Personal information
- Born: 9 October 1938 Cluj, Romania
- Died: 5 January 2022 (aged 83) Bârzava, Romania

Fencing career
- Sport: Fencing
- Weapon: Foil
- Hand: right-handed
- National coach: Andrei Vâlcea
- Club: CSA Steaua

Medal record
Women's Foil
Representing Romania
Olympic Games
| Silver medal – second place | 1956 Melbourne | Individual |
| Bronze medal – third place | 1968 Mexico | Team |
| Bronze medal – third place | 1972 Munich | Team |
World Championships
| Gold medal – first place | 1962 Buenos Aires | Individual |
| Gold medal – first place | 1969 Havana | Team |
| Silver medal – second place | 1965 Paris | Individual |
| Silver medal – second place | 1965 Paris | Team |
| Silver medal – second place | 1970 Ankara | Team |
| Bronze medal – third place | 1961 Turin | Team |
| Bronze medal – third place | 1967 Montreal | Team |
| Bronze medal – third place | 1970 Ankara | Individual |
Summer Universiade
| Gold medal – first place | 1961 Sofia | Team |
| Silver medal – second place | 1961 Sofia | Individual |
| Silver medal – second place | 1965 Budapest | Team |

= Olga Szabó-Orbán =

Romanian fencer (1938–2022)

Olga Szabó-Orbán ( Orbán, 9 October 1938 – 5 January 2022) was a Romanian foil fencer, world champion in 1962, and team world champion in 1969. A five-time Olympian, she won an individual silver medal in 1956 and team bronze medals in 1968 and 1972.

==Career==
Orbán was born into a Hungarian minority in Transylvania. She took up fencing at the relatively late age of 14 after her teacher Ecaterina Bartoș led the whole class to the fencing hall, where her husband Tibor was a coach. Her talent became rapidly apparent and she was placed under the responsibility of coach Ludovic Ozoray at club Progresul Cluj. She won in 1954 her first national championship in the junior category, followed in 1955 by a title in the senior category.

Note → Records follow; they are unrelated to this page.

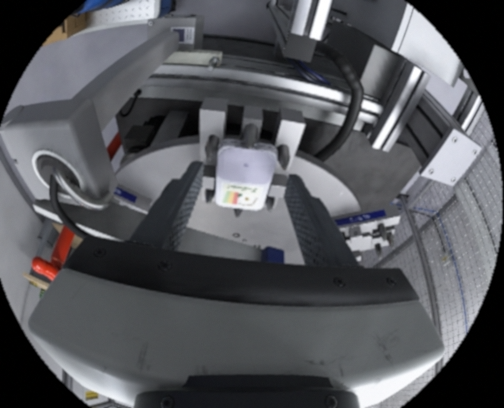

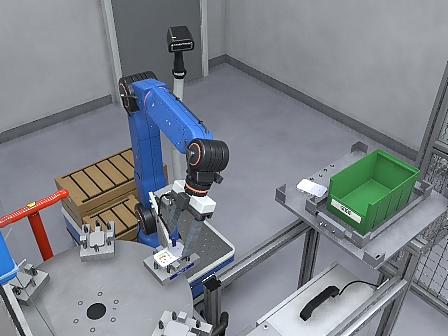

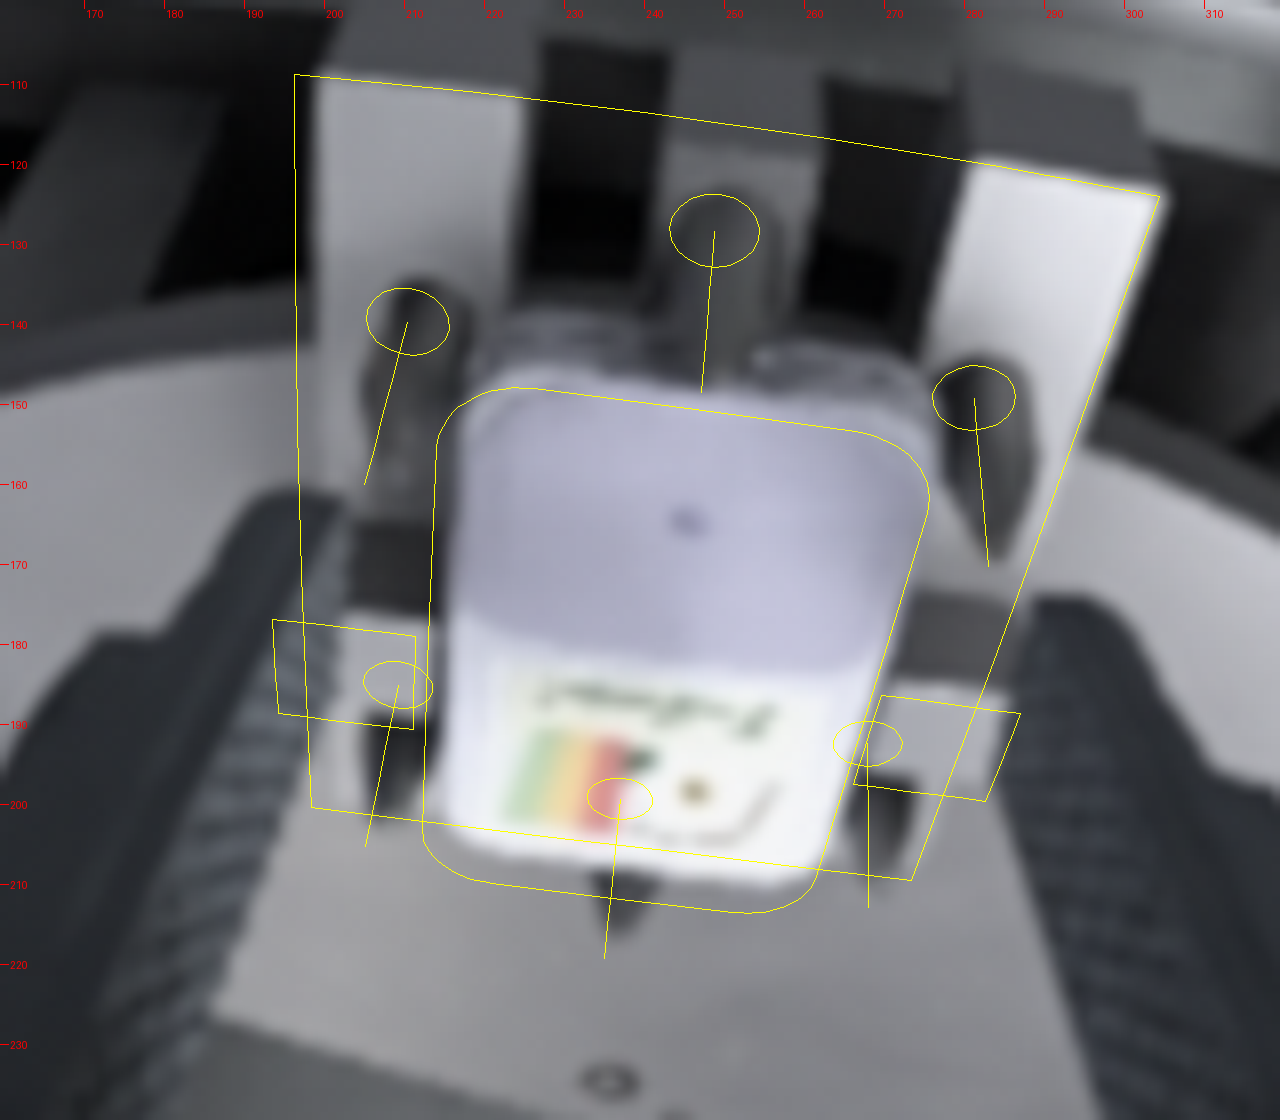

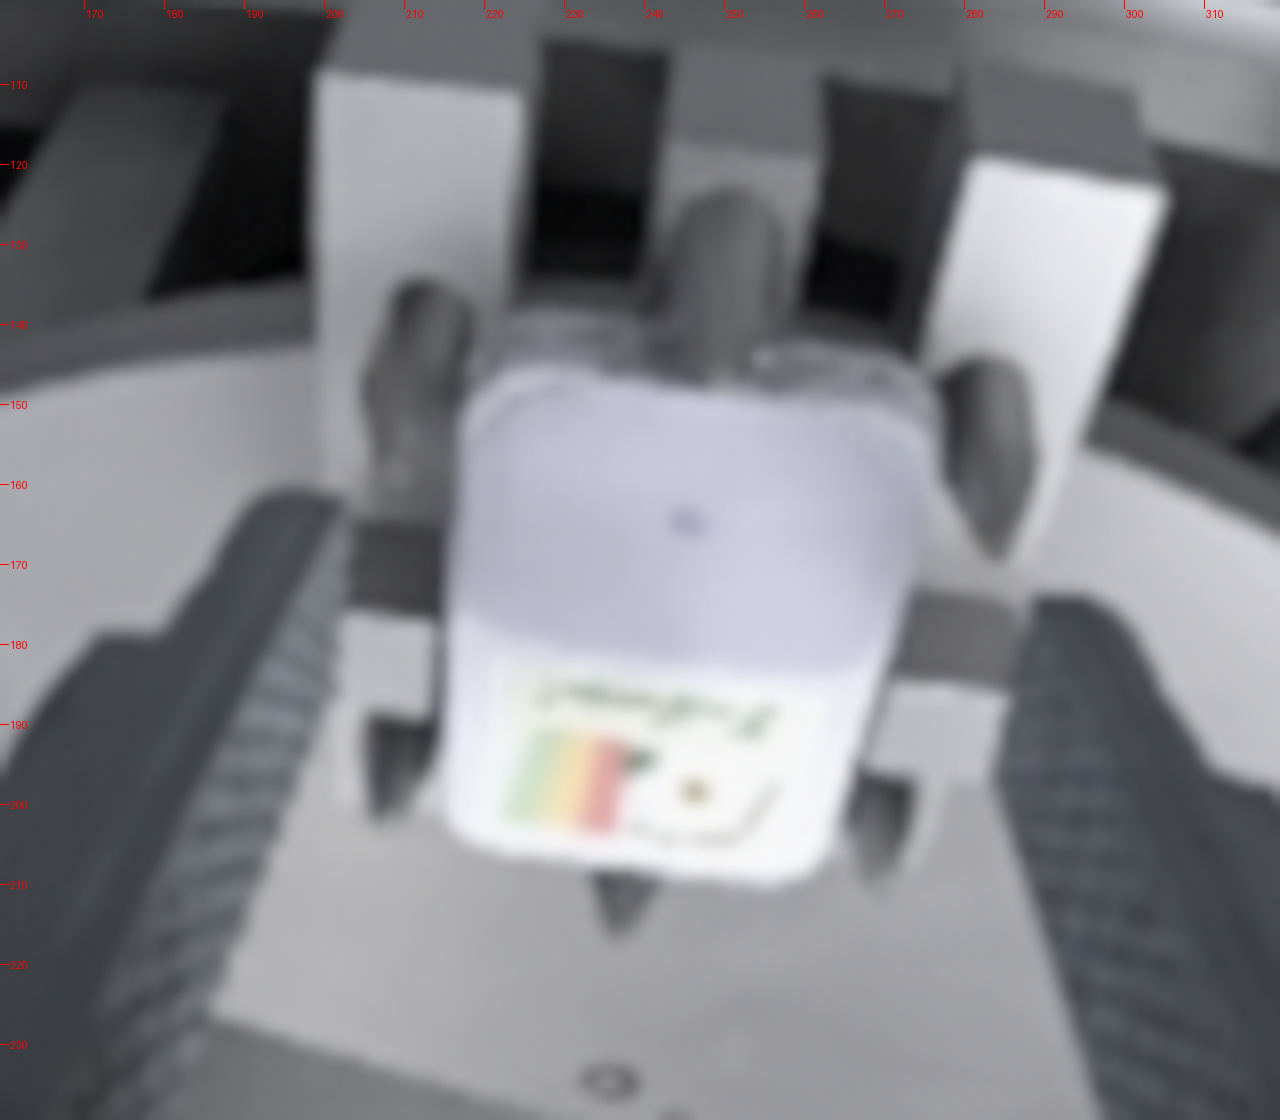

At the 1956 Olympics she earned a silver medal, the first Olympic medal in fencing for Romania. The gold medal went to Great Britain's Gillian Sheen, whom Orbán had beaten twice during the event. In 1961 Orbán won with Maria Vicol, Ana Pascu and Ecaterina Orb-Lazăr Romania's first medal at the World Fencing Championships with a team bronze medal, followed in 1962 by an individual gold medal.
After retiring from competitions Orbán became a fencing coach at her club CSA Steaua. In 1990 she moved to Hungary with her husband, Olympic water polo player Alexandru Szabó, and later worked at the Budapest Honvéd sport club.

==Personal life and death==
Olga Szabó-Orbán died in January 2022, at the age of 83.